Июльский вечер был теплым, а лето Виргинии в самом разгаре, на самом его пике. Солнце садилось за дымящийся от испарины горизонт, кутая усадьбу, винодельню и окрестности едва уловимым розово-золотистым маревом. Поля, покрытые паутиной и росой, стояли за воротами недвижно. Душный, душистый, туманный воздух мягко стелился по земле, путался в хлопке, растущем островками и хранившем историю юга. Трогательные хлопковые коробочки казались мягкими на ощупь, почти голубыми в сумерках. Пахло свежескошенной травой, полевыми цветами, сеном и влажной виноградной лозой. Цикады без устали пели в кустах, это был вечный саундтрек этих мест. Ворота скрипели, пока отец пытался их закрыть, нарушая металлическим скрежетом особенную, почти волшебную тишину.
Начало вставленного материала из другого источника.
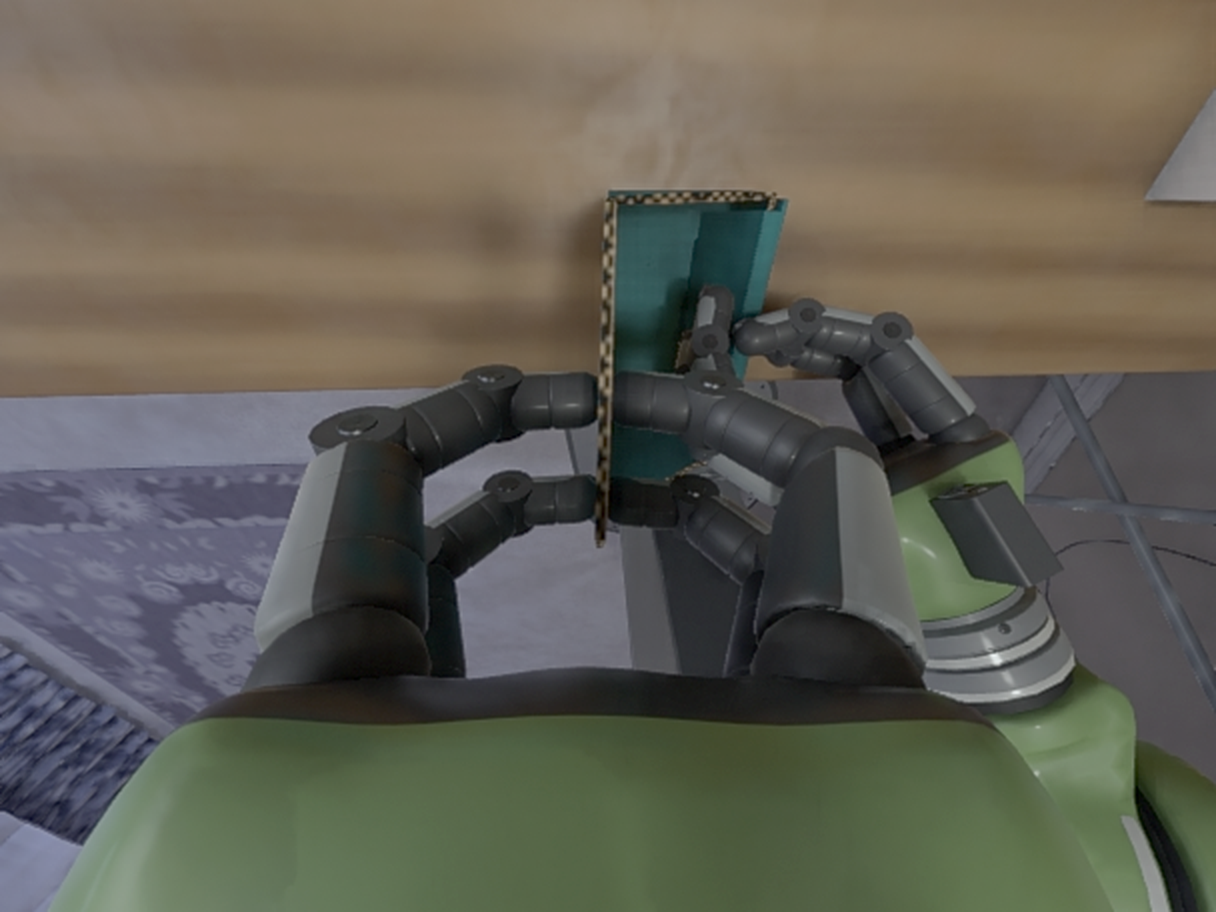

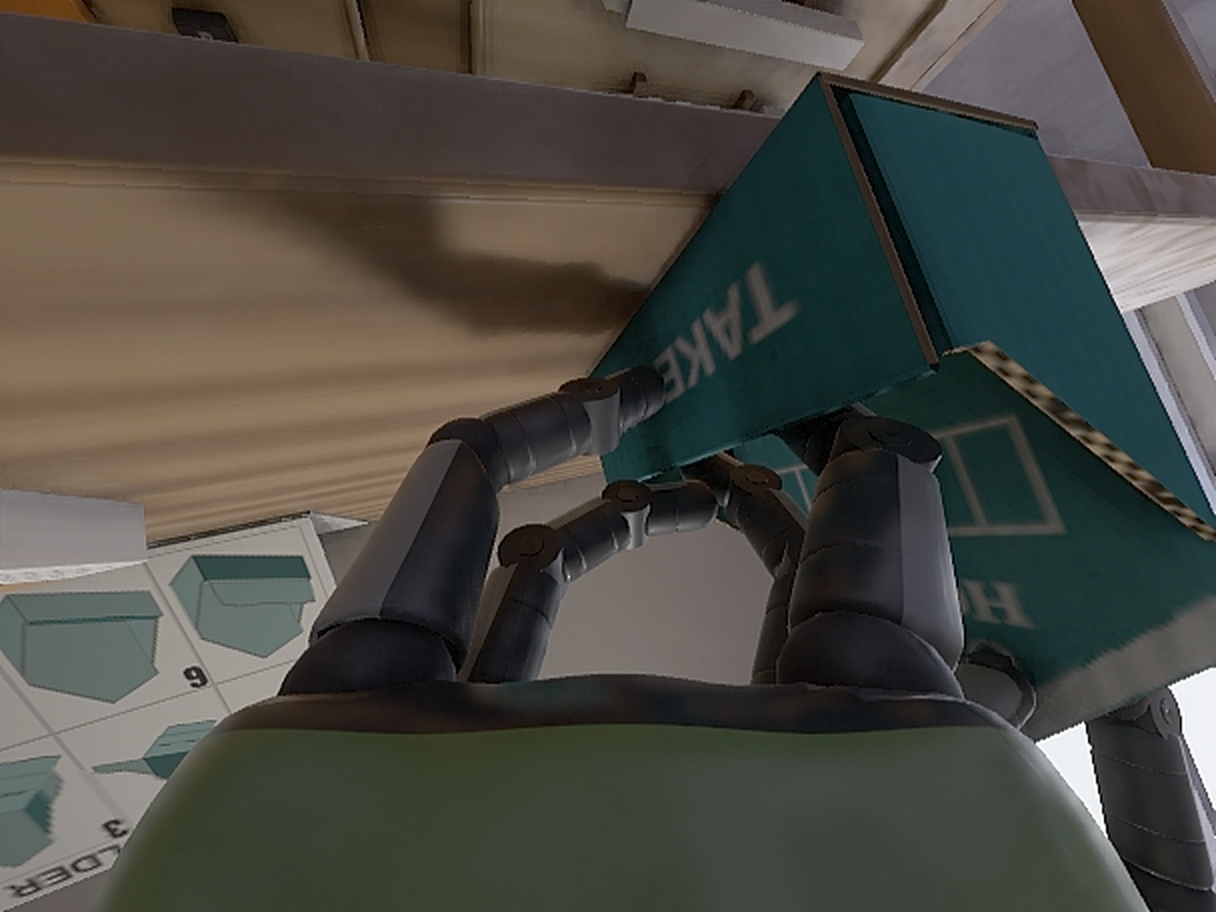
–– Порядок, – наконец выдохнул отец и с трудом вынул ключ из старой скважины, как раз тогда, когда Нейт подошел к нему, чтобы помочь. Этими воротами пользовались нечасто. Дед Розенфилд обычно оставлял свою машину за ними. Аарон не решился поступить так же с новым «Крайслером».

–– Как себя чувствуешь, Нейт? – отец обнял мальчишку за плечи и повел назад к машине, припоминая, как его укачало неподалеку от дома из-за неровных глиняных дорог.

–– Пап? – Нейт взглянул на отца снизу вверх: Аарон Розенфилд был довольно высоким.

–– Да, дорогой? – мужчина открыл багажник и стал доставать чемоданы, один за другим кладя их на землю. Коричневые чемоданы из нежной телячьей кожи к такому отношению не привыкли. На такие обычно надевали чехлы, прежде чем сдать их в багаж самолета, летящего куда-нибудь к берегам Франции.

–– Что, если Виола снова станет меня целовать? – с опаской спросил Нейт и поджал губы.

–– Ты знаешь, как она тебя любит, – усмехнулся Аарон. – Но хочешь знать, что я об этом думаю? – отец захлопнул багажник и провел ладонью по волосам – буйным кудрям, когда-то смоляным, а сейчас с заметной проседью. Нейт кивнул. – Она увидит тебя и подумает: «Надо же, как вырос этот парень. Ну просто красавчик. Он совсем уже взрослый, не стану, пожалуй, целовать его, как того розовощекого ребенка, которым он был еще в прошлом году».

Ответить Нейт не успел, пока он обдумывал сказанное отцом, входная дверь распахнулась. Сначала из дома вылилась порция желтого света, а потом на крыльцо вышла Виола Спенсер – домоправительница Розенфилдов. Править сейчас было нечем: у Розенфилдов не было прислуги, как в прежние времена, но бабушка Виолы, как и ее мать, работала в усадьбе, дед Розенфилд попросил Виолу остаться, чтобы помогать его жене по дому. У Виолы был белый передник, темные мясистые губы, глаза чуть навыкате и завязанные в тугой пучок курчавые волосы.

4

Имеется в виду номер заключенного в концлагере узника.